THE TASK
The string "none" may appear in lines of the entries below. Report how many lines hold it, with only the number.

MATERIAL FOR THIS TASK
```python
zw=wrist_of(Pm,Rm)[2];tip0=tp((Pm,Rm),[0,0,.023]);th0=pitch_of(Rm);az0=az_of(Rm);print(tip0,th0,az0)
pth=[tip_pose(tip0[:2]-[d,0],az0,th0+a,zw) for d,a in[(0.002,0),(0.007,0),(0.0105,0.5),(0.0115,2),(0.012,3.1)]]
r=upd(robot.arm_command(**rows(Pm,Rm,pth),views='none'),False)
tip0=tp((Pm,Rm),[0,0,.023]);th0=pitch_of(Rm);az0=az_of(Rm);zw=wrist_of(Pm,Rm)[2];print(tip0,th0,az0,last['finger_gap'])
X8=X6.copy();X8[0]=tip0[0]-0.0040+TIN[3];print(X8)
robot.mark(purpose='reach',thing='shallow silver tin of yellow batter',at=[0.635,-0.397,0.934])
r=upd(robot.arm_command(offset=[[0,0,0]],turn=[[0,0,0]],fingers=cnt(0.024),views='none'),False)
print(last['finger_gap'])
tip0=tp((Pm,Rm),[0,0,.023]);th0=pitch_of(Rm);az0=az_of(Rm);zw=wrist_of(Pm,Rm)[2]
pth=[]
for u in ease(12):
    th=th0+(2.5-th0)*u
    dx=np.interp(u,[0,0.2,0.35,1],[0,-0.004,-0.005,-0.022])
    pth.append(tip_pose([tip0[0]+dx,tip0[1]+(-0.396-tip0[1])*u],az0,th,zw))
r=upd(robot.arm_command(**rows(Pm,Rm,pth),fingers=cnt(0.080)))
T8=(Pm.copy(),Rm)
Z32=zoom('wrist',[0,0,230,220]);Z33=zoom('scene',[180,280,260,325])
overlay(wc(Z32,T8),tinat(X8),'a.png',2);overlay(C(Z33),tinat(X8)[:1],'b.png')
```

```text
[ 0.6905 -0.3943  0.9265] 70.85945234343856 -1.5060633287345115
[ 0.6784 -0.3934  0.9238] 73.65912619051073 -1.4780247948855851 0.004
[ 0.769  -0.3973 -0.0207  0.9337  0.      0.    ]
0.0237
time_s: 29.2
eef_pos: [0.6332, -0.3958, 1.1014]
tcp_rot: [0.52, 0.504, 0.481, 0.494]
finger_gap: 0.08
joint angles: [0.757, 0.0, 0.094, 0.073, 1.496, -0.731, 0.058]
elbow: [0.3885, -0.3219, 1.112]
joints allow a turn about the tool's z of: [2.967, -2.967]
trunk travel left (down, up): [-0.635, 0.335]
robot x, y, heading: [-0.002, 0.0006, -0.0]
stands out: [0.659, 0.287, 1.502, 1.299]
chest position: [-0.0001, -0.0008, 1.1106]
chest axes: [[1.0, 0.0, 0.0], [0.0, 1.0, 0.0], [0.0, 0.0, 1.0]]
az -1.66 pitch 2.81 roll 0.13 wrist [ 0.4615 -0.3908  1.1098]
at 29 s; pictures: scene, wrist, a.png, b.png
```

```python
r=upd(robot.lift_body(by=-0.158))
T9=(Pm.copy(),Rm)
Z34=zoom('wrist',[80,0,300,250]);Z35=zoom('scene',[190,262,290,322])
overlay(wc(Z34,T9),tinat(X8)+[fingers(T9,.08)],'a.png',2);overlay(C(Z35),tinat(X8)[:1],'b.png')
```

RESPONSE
2